Oksana était ravie, elle sautillait presque de la nouvelle, et moi, j'étais terrifié, prêt à tout abandonner. Évidemment, je ne l'ai pas fait. Trop peur de savoir ce qui pouvait se cacher derrière ces mystères il fallait que je le découvre moi-même. C'était une obsession, quelque chose qui me bouffait un peu plus de l'intérieur chaque jour. Nouveau métier, une belle couverture. Rien à foutre de la météo et pourtant tout le monde nous croit passionné. Je soupire, désespère chaque jour. J'ai peur, dans ce petit laboratoire. Peur qu'Oksana crée une bombe, peur qu'un homme trop propre sur lui vienne nous buter dans la nuit. J'ai peur aussi qu'on frappe à la porte et qu'on nous emmène. Peur que la brume nous tue tous et qu'on puisse rien faire.
J'ai peur de tout, je panique d'un rien. Alors je m'applique autant que possible pour que tous les scénarios catastrophe que je planifie à chaque minute n'arrive pas. Je fais mon possible pour me dire qu'en fait, c'est probablement un psychopathe qui tue des gens, ou les enferme et les ramène. Ou alors des aliens, simplement des aliens. Pas ceux qui sortent du ventre pour venir bouffer nos entrailles, non, ceux qui nous enlèvent pour nous étudier.

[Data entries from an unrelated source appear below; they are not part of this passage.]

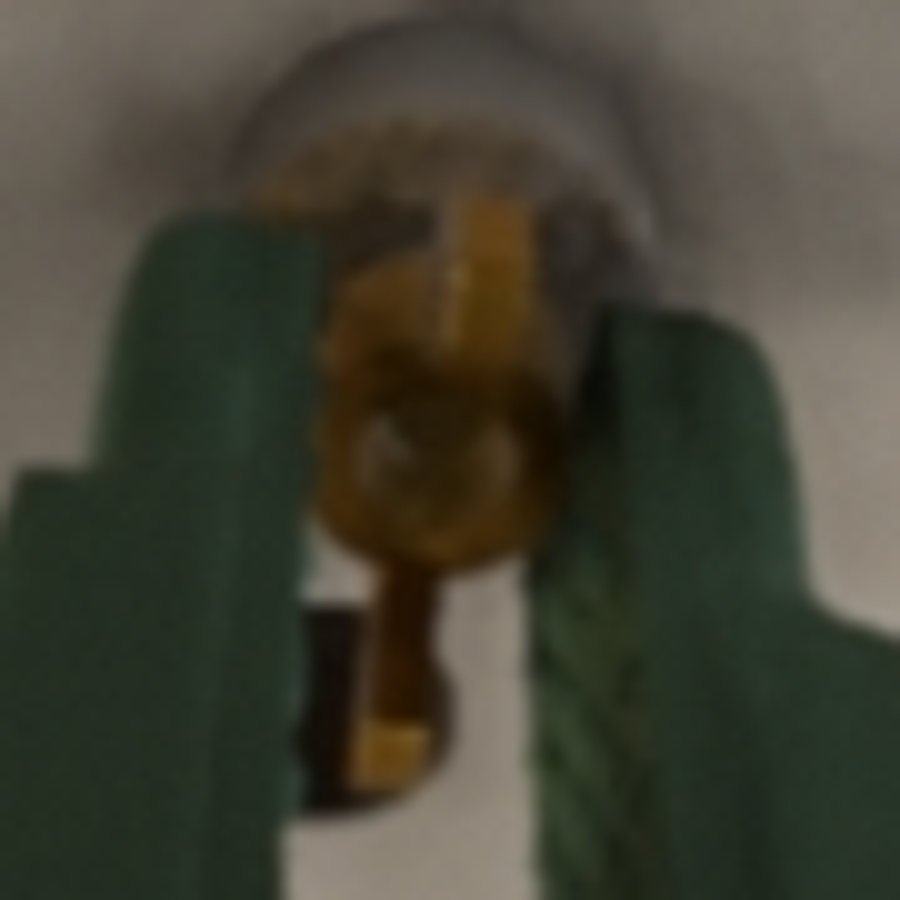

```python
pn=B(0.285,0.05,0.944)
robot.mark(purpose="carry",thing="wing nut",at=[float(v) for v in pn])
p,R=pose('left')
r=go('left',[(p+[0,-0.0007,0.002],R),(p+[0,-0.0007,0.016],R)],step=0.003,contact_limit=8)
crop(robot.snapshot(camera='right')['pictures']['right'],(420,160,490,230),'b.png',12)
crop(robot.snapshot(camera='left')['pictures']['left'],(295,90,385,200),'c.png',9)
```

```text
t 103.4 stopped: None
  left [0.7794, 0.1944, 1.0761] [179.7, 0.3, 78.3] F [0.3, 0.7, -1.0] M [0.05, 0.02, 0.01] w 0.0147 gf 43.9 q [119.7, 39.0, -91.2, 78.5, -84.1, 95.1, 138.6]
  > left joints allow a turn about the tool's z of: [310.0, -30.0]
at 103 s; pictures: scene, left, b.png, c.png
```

C'est sans doute ça, la vérité. Oksana pense qu'on trouvera quelque chose de révolutionnaire ici. Moi je crois qu'on va y perdre notre vie. Je m'en persuade, désespéramment chaque instant. Et peu importe les preuves et échantillons, peu importe les calculs et les théories qui semblent possibles qui se cumulent entre les murs que nous partageons, elle et moi, je refuse d'y croire, je ne peux pas y croire.

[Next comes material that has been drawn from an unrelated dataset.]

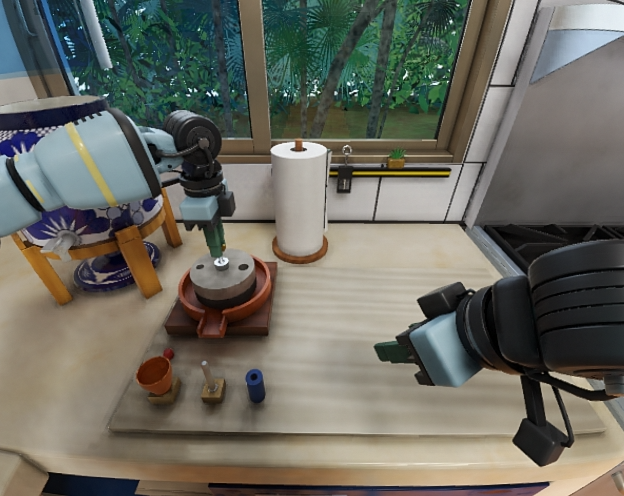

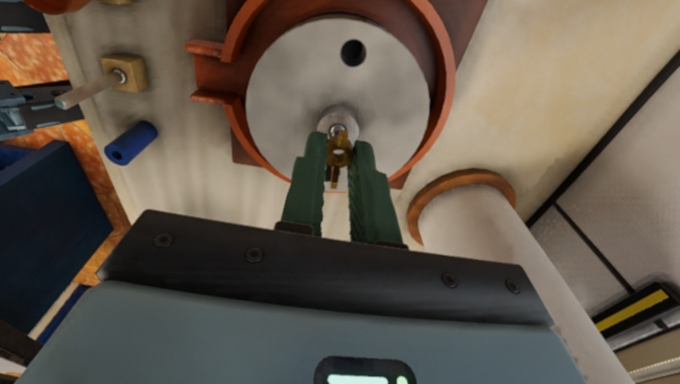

Et puis, on serait mort si on avait découvert un secret important, pas vrai ? Ça fonctionne toujours comme ça dans les films et les théories. Ceux qui en savent trop, on les tue, on les exile. Regardez la zone 51, les rumeurs. Personne n'en ressort jamais. Oksana et moi on est trop libres pour avoir le doigt sur un truc secret. Sinon ils nous auraient tués. Des hommes trop bien habillés. J'en suis persuadé.

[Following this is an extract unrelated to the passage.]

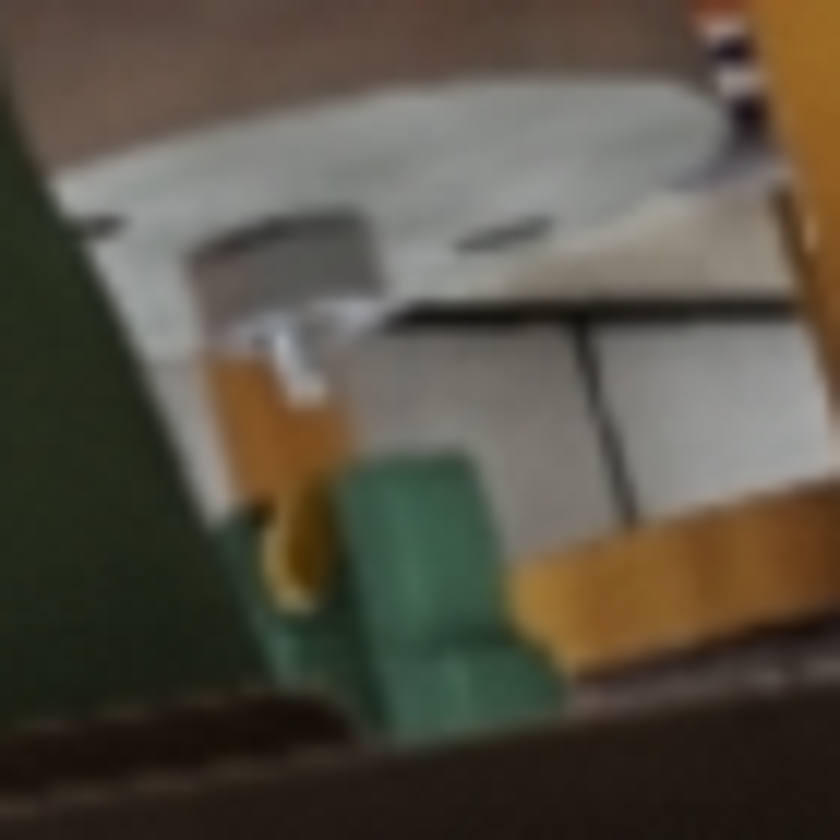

Donc pour l'instant tout va bien. La seule difficulté, c'est cette vie, cette ville. On est clairement pas intégré, et même si j'ai jamais vraiment été intégré, j'étouffe, dans ce labo et dans ma propre tête. Et puis, y a Oksana, qui n'aide en rien. Elle rajoute des graines dans ma tête et tout fusionne dans un bordel sans nom. Alors je regarde des films, je lis des livres. Je me dis que c'était le bon choix, le salaire est là. Papa et maman n'en savent rien, en fait. Mais ils ont abandonné l'espoir que leur fils soit un jour leur rêve américain et j'ai abandonné le mien, qu'ils me voient comme un être humain.
Au final, c'était ça, la seule destination de ma vie. La solitude avec une nana qui me gangrène le crâne. J'avais pas de meilleur destin possible. Et puis, ça aurait pu être pire que ça, Oksana aurait pu ne pas être là.